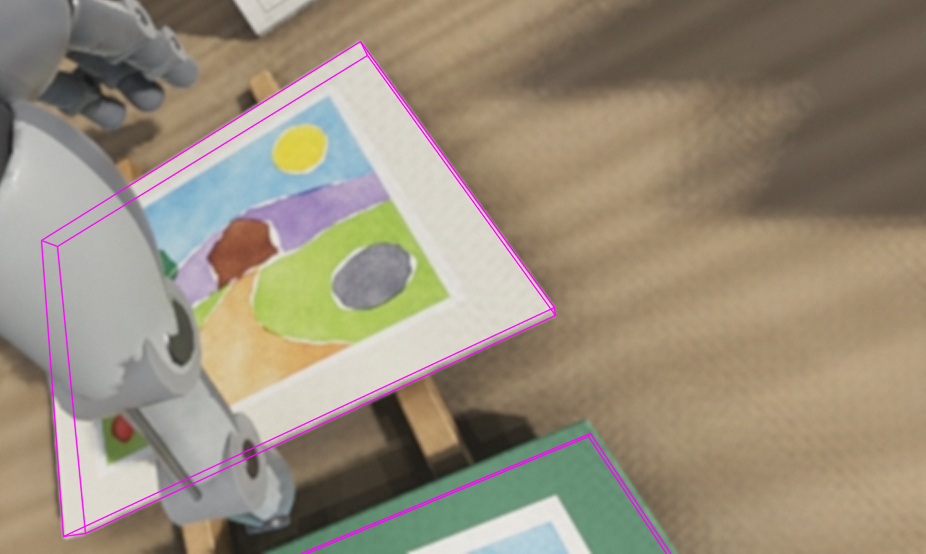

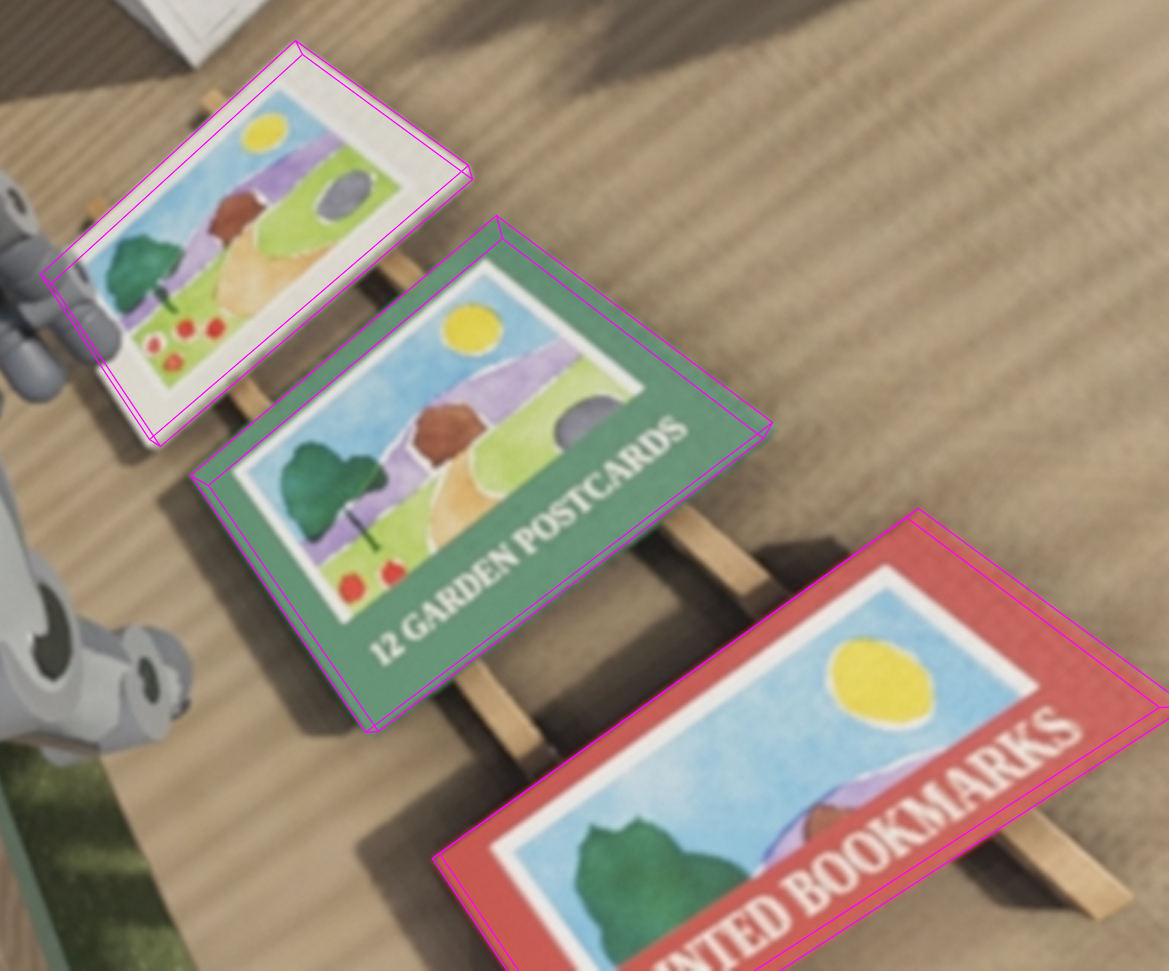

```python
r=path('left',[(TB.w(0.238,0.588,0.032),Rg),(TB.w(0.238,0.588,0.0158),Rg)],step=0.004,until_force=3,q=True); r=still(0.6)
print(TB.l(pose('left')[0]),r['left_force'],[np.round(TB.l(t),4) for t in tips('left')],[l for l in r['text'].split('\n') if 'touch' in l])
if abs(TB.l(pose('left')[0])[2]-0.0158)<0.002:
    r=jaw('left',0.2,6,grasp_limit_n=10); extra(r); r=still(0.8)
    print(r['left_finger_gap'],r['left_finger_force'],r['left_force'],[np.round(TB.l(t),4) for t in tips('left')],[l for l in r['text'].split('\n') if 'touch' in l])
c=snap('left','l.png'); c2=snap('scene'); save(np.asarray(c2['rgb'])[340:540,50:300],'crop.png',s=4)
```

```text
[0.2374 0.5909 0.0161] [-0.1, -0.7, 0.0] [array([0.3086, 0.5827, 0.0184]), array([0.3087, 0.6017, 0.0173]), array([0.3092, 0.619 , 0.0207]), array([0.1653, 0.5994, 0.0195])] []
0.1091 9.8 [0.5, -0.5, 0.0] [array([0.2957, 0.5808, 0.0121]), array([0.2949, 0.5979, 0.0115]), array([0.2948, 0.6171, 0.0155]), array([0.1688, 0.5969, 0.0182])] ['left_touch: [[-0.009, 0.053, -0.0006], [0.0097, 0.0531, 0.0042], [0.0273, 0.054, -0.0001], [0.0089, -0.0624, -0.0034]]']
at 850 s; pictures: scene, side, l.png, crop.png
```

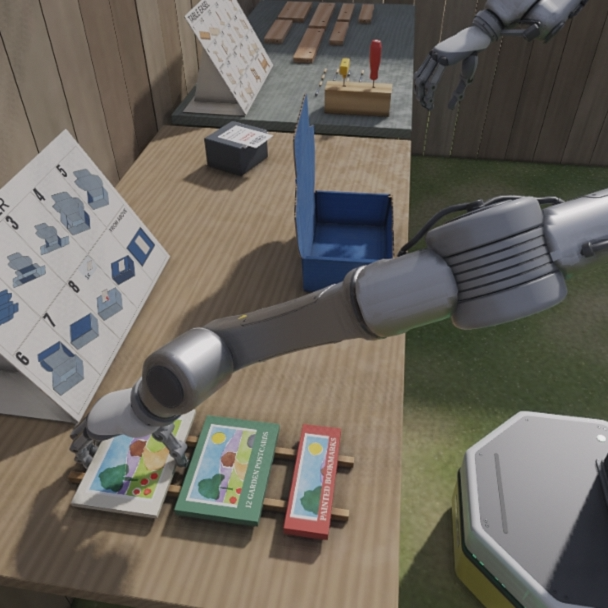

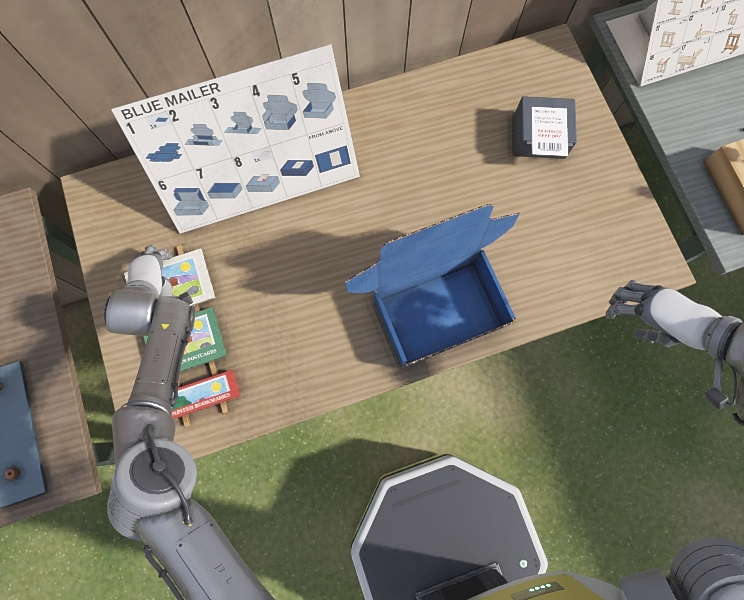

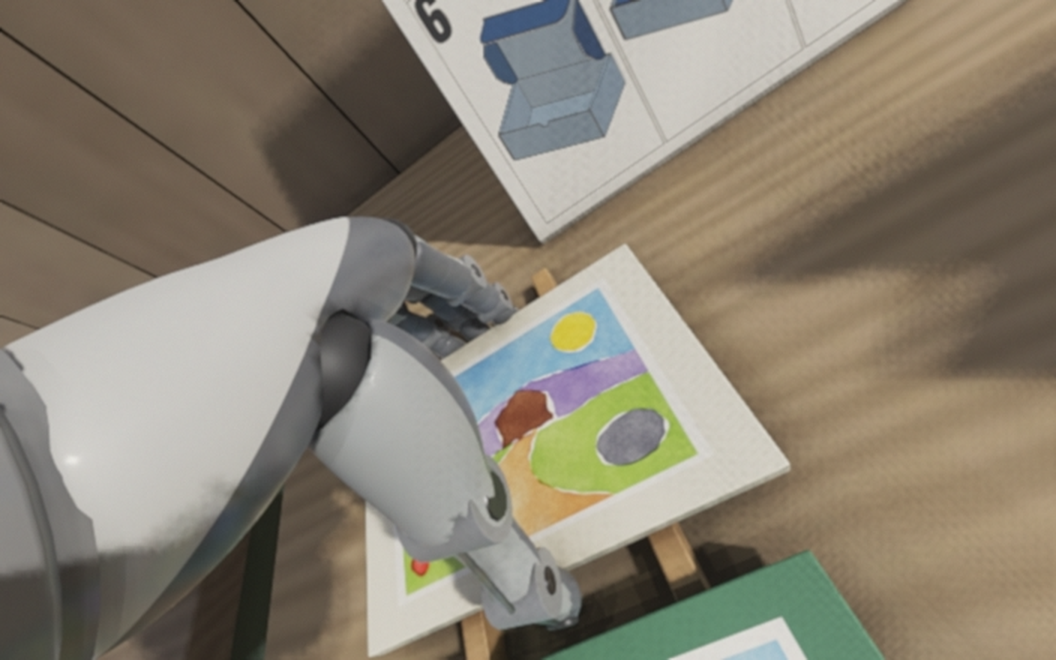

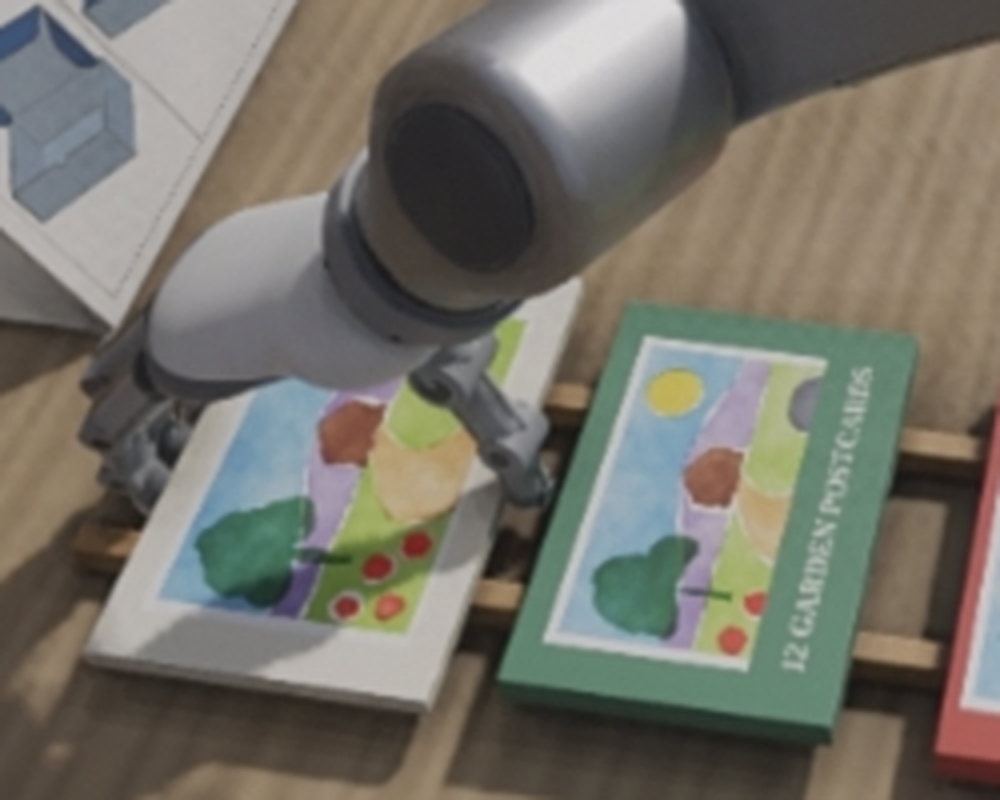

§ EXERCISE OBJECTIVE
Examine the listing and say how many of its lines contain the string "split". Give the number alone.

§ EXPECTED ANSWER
2